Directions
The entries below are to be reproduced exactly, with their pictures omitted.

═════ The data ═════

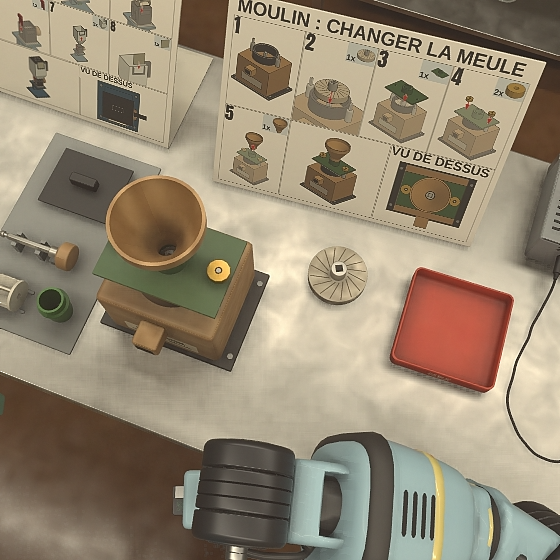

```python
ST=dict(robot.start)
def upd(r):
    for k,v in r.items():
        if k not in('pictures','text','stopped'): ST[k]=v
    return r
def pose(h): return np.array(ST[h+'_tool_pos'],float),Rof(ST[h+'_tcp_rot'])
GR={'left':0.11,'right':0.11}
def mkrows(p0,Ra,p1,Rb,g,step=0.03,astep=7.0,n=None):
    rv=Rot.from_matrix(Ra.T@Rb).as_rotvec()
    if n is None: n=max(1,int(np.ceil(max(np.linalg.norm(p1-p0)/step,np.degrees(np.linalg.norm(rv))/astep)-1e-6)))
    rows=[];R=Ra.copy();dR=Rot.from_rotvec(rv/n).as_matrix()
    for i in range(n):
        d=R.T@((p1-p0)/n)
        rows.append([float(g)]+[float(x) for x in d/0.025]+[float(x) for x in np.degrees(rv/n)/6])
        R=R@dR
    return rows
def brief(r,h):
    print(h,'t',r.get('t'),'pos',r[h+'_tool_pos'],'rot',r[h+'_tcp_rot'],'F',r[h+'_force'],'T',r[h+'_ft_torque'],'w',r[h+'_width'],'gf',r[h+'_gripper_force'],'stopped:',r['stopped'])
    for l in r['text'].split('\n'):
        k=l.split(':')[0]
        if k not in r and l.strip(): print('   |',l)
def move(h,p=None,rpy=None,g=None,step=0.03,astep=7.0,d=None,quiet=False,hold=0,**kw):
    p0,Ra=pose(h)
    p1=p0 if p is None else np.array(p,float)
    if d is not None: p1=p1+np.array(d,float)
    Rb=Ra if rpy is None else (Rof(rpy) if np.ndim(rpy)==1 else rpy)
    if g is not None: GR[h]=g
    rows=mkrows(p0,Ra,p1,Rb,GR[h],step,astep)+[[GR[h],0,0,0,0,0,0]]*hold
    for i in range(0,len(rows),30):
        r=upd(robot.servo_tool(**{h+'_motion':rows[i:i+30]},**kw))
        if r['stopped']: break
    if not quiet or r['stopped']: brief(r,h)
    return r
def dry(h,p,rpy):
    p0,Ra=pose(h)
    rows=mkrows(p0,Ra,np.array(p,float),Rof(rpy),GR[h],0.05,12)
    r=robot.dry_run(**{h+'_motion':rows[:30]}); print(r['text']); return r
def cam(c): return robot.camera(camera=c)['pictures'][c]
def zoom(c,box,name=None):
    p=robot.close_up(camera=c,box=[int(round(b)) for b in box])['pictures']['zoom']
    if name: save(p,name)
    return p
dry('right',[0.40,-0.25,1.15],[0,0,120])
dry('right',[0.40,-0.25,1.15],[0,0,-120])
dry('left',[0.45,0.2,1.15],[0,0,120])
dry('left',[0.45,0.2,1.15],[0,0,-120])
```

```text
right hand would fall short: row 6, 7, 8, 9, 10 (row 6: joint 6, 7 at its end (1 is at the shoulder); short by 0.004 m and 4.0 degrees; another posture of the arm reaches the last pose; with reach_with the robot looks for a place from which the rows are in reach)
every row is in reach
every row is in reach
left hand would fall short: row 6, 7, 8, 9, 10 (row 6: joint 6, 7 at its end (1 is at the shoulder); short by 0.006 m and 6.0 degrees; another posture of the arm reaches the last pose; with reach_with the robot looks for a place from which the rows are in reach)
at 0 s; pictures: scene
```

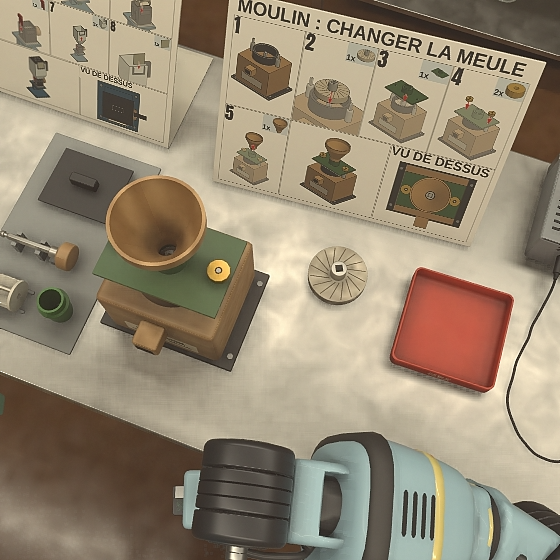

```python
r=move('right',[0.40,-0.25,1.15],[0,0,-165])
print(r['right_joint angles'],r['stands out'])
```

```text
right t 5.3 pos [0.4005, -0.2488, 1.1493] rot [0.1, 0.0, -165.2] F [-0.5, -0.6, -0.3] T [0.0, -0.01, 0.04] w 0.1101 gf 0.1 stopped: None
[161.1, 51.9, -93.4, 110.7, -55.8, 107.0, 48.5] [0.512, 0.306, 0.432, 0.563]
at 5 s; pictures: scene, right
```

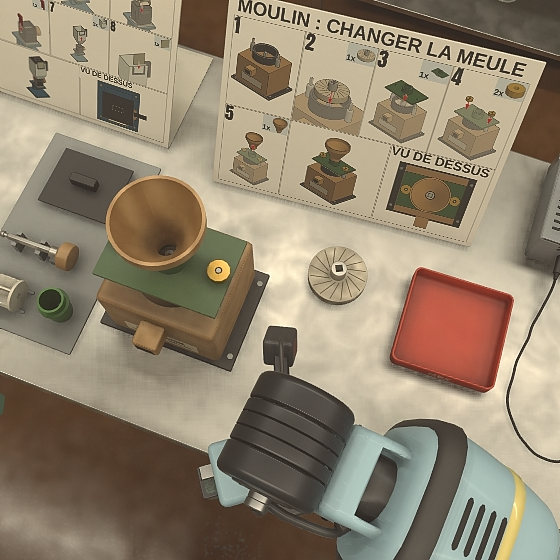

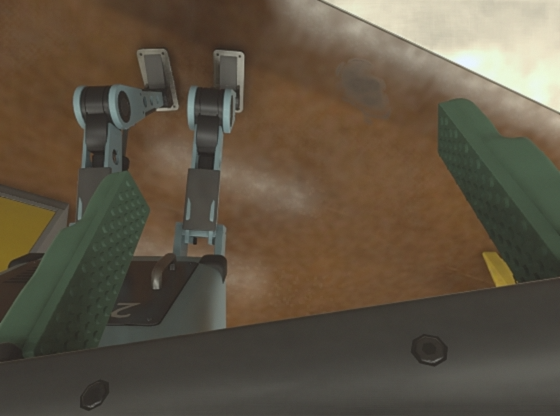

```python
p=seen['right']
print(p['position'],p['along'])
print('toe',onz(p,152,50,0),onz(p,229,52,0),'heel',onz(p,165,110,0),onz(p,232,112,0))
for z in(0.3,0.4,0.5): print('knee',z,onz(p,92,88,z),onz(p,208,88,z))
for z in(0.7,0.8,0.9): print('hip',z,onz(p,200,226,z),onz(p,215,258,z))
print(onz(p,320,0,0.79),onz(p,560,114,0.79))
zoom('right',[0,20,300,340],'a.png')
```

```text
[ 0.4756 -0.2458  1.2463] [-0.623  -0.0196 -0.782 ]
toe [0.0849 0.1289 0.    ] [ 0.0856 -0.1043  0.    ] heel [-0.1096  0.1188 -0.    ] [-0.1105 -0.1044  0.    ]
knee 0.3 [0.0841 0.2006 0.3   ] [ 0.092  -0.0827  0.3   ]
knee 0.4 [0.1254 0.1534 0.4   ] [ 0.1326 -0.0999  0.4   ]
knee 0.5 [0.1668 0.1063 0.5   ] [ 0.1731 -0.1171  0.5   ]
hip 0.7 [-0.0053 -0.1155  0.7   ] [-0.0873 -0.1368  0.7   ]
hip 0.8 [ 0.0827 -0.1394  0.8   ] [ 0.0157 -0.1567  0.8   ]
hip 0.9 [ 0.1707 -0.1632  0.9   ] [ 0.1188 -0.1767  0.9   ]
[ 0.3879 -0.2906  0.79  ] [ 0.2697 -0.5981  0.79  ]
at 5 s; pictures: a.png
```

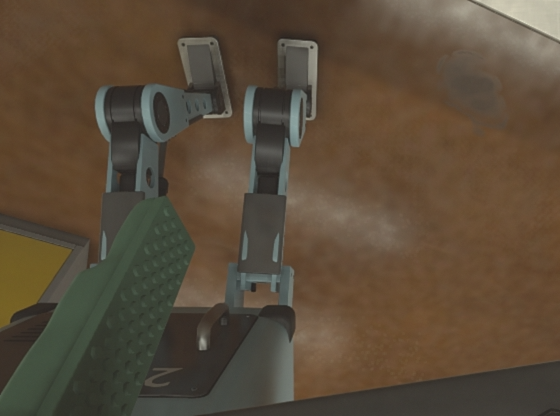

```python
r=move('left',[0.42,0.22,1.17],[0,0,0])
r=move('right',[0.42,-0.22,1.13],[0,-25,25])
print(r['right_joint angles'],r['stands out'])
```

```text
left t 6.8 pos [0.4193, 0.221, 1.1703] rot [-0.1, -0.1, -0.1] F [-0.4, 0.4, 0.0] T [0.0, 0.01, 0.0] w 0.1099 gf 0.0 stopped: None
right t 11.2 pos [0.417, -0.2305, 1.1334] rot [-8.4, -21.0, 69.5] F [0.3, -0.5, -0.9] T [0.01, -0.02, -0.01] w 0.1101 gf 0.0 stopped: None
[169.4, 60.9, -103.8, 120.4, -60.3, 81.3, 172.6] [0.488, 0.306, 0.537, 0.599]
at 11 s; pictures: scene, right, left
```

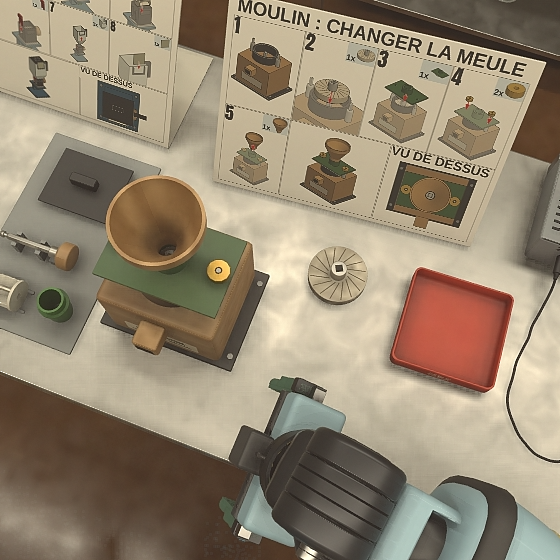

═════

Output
```python
ST=dict(robot.start)
def upd(r):
    for k,v in r.items():
        if k not in('pictures','text','stopped'): ST[k]=v
    return r
def pose(h): return np.array(ST[h+'_tool_pos'],float),Rof(ST[h+'_tcp_rot'])
GR={'left':0.11,'right':0.11}
def mkrows(p0,Ra,p1,Rb,g,step=0.03,astep=7.0,n=None):
    rv=Rot.from_matrix(Ra.T@Rb).as_rotvec()
    if n is None: n=max(1,int(np.ceil(max(np.linalg.norm(p1-p0)/step,np.degrees(np.linalg.norm(rv))/astep)-1e-6)))
    rows=[];R=Ra.copy();dR=Rot.from_rotvec(rv/n).as_matrix()
    for i in range(n):
        d=R.T@((p1-p0)/n)
        rows.append([float(g)]+[float(x) for x in d/0.025]+[float(x) for x in np.degrees(rv/n)/6])
        R=R@dR
    return rows
def brief(r,h):
    print(h,'t',r.get('t'),'pos',r[h+'_tool_pos'],'rot',r[h+'_tcp_rot'],'F',r[h+'_force'],'T',r[h+'_ft_torque'],'w',r[h+'_width'],'gf',r[h+'_gripper_force'],'stopped:',r['stopped'])
    for l in r['text'].split('\n'):
        k=l.split(':')[0]
        if k not in r and l.strip(): print('   |',l)
def move(h,p=None,rpy=None,g=None,step=0.03,astep=7.0,d=None,quiet=False,hold=0,**kw):
    p0,Ra=pose(h)
    p1=p0 if p is None else np.array(p,float)
    if d is not None: p1=p1+np.array(d,float)
    Rb=Ra if rpy is None else (Rof(rpy) if np.ndim(rpy)==1 else rpy)
    if g is not None: GR[h]=g
    rows=mkrows(p0,Ra,p1,Rb,GR[h],step,astep)+[[GR[h],0,0,0,0,0,0]]*hold
    for i in range(0,len(rows),30):
        r=upd(robot.servo_tool(**{h+'_motion':rows[i:i+30]},**kw))
        if r['stopped']: break
    if not quiet or r['stopped']: brief(r,h)
    return r
def dry(h,p,rpy):
    p0,Ra=pose(h)
    rows=mkrows(p0,Ra,np.array(p,float),Rof(rpy),GR[h],0.05,12)
    r=robot.dry_run(**{h+'_motion':rows[:30]}); print(r['text']); return r
def cam(c): return robot.camera(camera=c)['pictures'][c]
def zoom(c,box,name=None):
    p=robot.close_up(camera=c,box=[int(round(b)) for b in box])['pictures']['zoom']
    if name: save(p,name)
    return p
dry('right',[0.40,-0.25,1.15],[0,0,120])
dry('right',[0.40,-0.25,1.15],[0,0,-120])
dry('left',[0.45,0.2,1.15],[0,0,120])
dry('left',[0.45,0.2,1.15],[0,0,-120])
```

```text
right hand would fall short: row 6, 7, 8, 9, 10 (row 6: joint 6, 7 at its end (1 is at the shoulder); short by 0.004 m and 4.0 degrees; another posture of the arm reaches the last pose; with reach_with the robot looks for a place from which the rows are in reach)
every row is in reach
every row is in reach
left hand would fall short: row 6, 7, 8, 9, 10 (row 6: joint 6, 7 at its end (1 is at the shoulder); short by 0.006 m and 6.0 degrees; another posture of the arm reaches the last pose; with reach_with the robot looks for a place from which the rows are in reach)
at 0 s; pictures: scene
```


```python
r=move('right',[0.40,-0.25,1.15],[0,0,-165])
print(r['right_joint angles'],r['stands out'])
```

```text
right t 5.3 pos [0.4005, -0.2488, 1.1493] rot [0.1, 0.0, -165.2] F [-0.5, -0.6, -0.3] T [0.0, -0.01, 0.04] w 0.1101 gf 0.1 stopped: None
[161.1, 51.9, -93.4, 110.7, -55.8, 107.0, 48.5] [0.512, 0.306, 0.432, 0.563]
at 5 s; pictures: scene, right
```



```python
p=seen['right']
print(p['position'],p['along'])
print('toe',onz(p,152,50,0),onz(p,229,52,0),'heel',onz(p,165,110,0),onz(p,232,112,0))
for z in(0.3,0.4,0.5): print('knee',z,onz(p,92,88,z),onz(p,208,88,z))
for z in(0.7,0.8,0.9): print('hip',z,onz(p,200,226,z),onz(p,215,258,z))
print(onz(p,320,0,0.79),onz(p,560,114,0.79))
zoom('right',[0,20,300,340],'a.png')
```

```text
[ 0.4756 -0.2458  1.2463] [-0.623  -0.0196 -0.782 ]
toe [0.0849 0.1289 0.    ] [ 0.0856 -0.1043  0.    ] heel [-0.1096  0.1188 -0.    ] [-0.1105 -0.1044  0.    ]
knee 0.3 [0.0841 0.2006 0.3   ] [ 0.092  -0.0827  0.3   ]
knee 0.4 [0.1254 0.1534 0.4   ] [ 0.1326 -0.0999  0.4   ]
knee 0.5 [0.1668 0.1063 0.5   ] [ 0.1731 -0.1171  0.5   ]
hip 0.7 [-0.0053 -0.1155  0.7   ] [-0.0873 -0.1368  0.7   ]
hip 0.8 [ 0.0827 -0.1394  0.8   ] [ 0.0157 -0.1567  0.8   ]
hip 0.9 [ 0.1707 -0.1632  0.9   ] [ 0.1188 -0.1767  0.9   ]
[ 0.3879 -0.2906  0.79  ] [ 0.2697 -0.5981  0.79  ]
at 5 s; pictures: a.png
```


```python
r=move('left',[0.42,0.22,1.17],[0,0,0])
r=move('right',[0.42,-0.22,1.13],[0,-25,25])
print(r['right_joint angles'],r['stands out'])
```

```text
left t 6.8 pos [0.4193, 0.221, 1.1703] rot [-0.1, -0.1, -0.1] F [-0.4, 0.4, 0.0] T [0.0, 0.01, 0.0] w 0.1099 gf 0.0 stopped: None
right t 11.2 pos [0.417, -0.2305, 1.1334] rot [-8.4, -21.0, 69.5] F [0.3, -0.5, -0.9] T [0.01, -0.02, -0.01] w 0.1101 gf 0.0 stopped: None
[169.4, 60.9, -103.8, 120.4, -60.3, 81.3, 172.6] [0.488, 0.306, 0.537, 0.599]
at 11 s; pictures: scene, right, left
```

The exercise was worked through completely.